Para ele, o aumento de ações pró-sociais produz diminuição de comportamentos violentos. Dessa forma, a pró-socialidade constitui-se num potente redutor da violência, enquanto fenômeno social, e num eficaz construtor da reciprocidade, auxiliando a consolidação de um tecido social baseado na cultura da empatia, da generosidade, do serviço, da gratuidade e da solidariedade.

Roche (2004) afirma que a pró-socialidade pode ser aprendida e ensinada. Os modelos de treinamento usados pelo autor, inicialmente voltados para crianças e jovens em situação escolar, foram depois expandidos para professores, familiares, pessoas de um bairro e situações de lazer, além de aprimorados e ajustados a situações culturais específicas.

No Brasil, ainda não são encontrados estudos específicos sobre pró-socialidade. Em língua portuguesa, trabalhos similares de Portugal sobre prevenção de conflitos em jovens encontram-se empreendidos principalmente pelo grupo da pesquisadora Margarida Matos (Matos, Simões & Carvalhosa, 2000). Os trabalhos brasileiros que mais se aproximam da temática da pró-socialidade são estudos sobre habilidades de vida, habilidades sociais e competência social (Aznar-Farias, 2000; Gorayeb, Neto & Bugliani, 2003; 2005; Koller, 2004; Bandeira & Quaglia, 2006; Bolsoni-Silva et al., 2006; Bolsoni-Silva & Marturano, 2006; Del Prette & Del Prette, 2006; Del Prette, Del Prette & Barreto, 2006; Gerk & Cunha, 2006; Pacheco & Rangé, 2006; Weber, Salvador & Brandenburg, 2006).

Esses termos — competência social, comportamentos pró-sociais, competência sociocognitiva, condutas socialmente adaptadas —, muitas vezes usados como sinônimos, pertencem aos novos esquemas chamados de modelos de competência, surgidos como resultado da ênfase na conceituação positiva de saúde, em sua doutrina da proteção e promoção de saúde.
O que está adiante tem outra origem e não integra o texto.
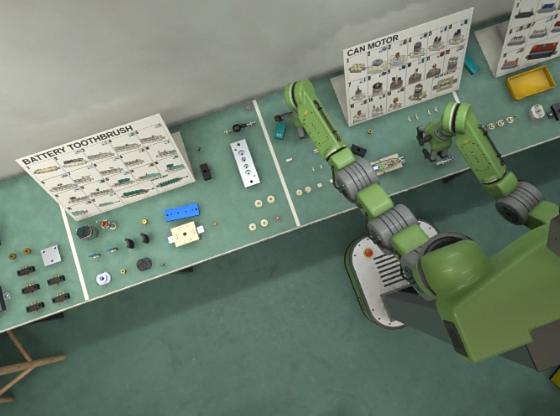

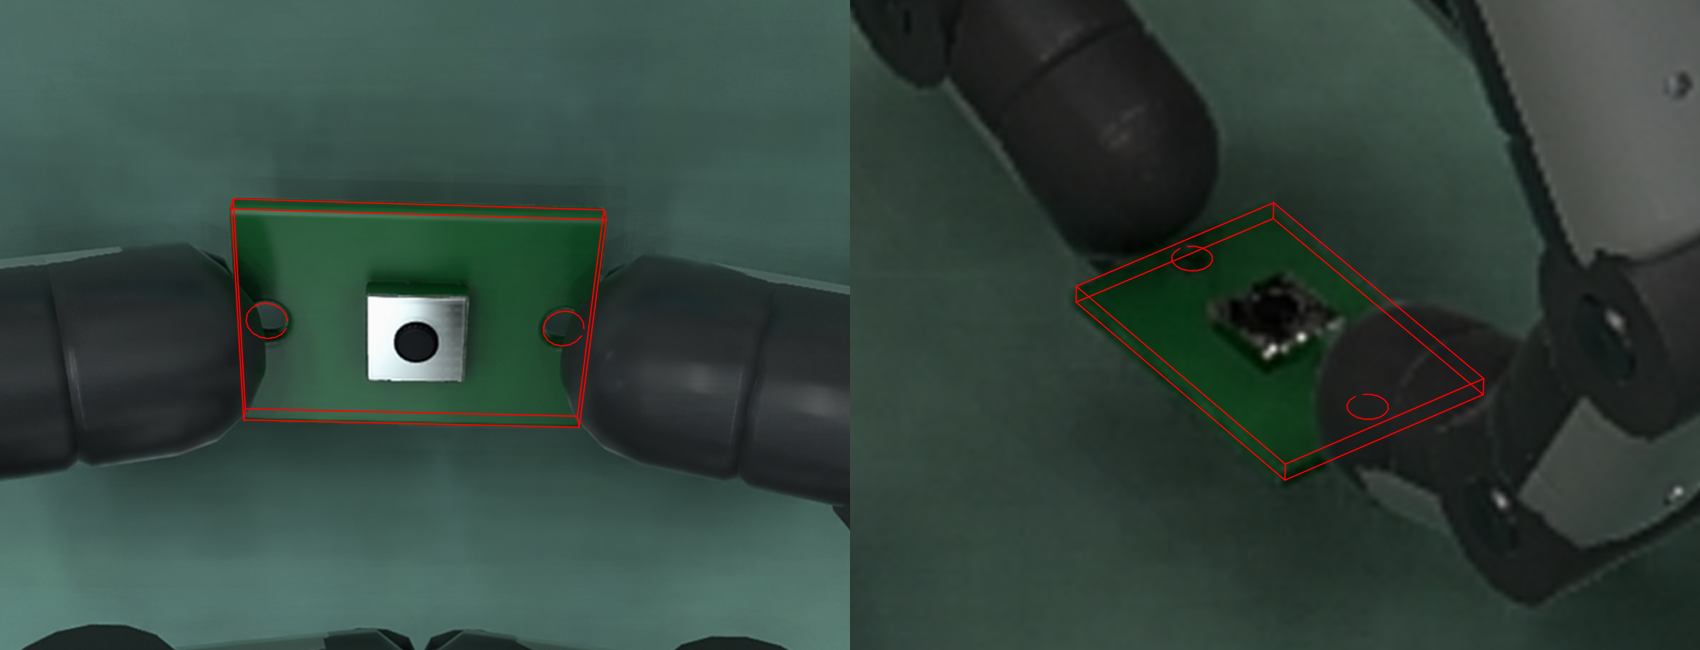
Ao lado desses conceitos (em especial o da resiliência, a seguir considerado), a pró-socialidade também vem se tornando uma forte referência da denominada “psicologia positiva”, que, em oposição à psicologia tradicional (e sua ênfase nos aspectos psicopatológicos), focaliza situações que visam o desenvolvimento sadio e positivo, como um movimento de investigação dos aspectos potencialmente saudáveis dos seres humanos (Yunes, 2003).

 

Resiliência e Psicologia Positiva

Há uma década, a resiliência tornou-se temática de crescente interesse para muitos pesquisadores do Brasil e de outros países (Tavares, 2001). Em 1997, a Organização Pan-americana de Saúde (OPS) definiu novo marco conceitual numa agenda baseada na resiliência e na promoção de saúde e desenvolvimento humano.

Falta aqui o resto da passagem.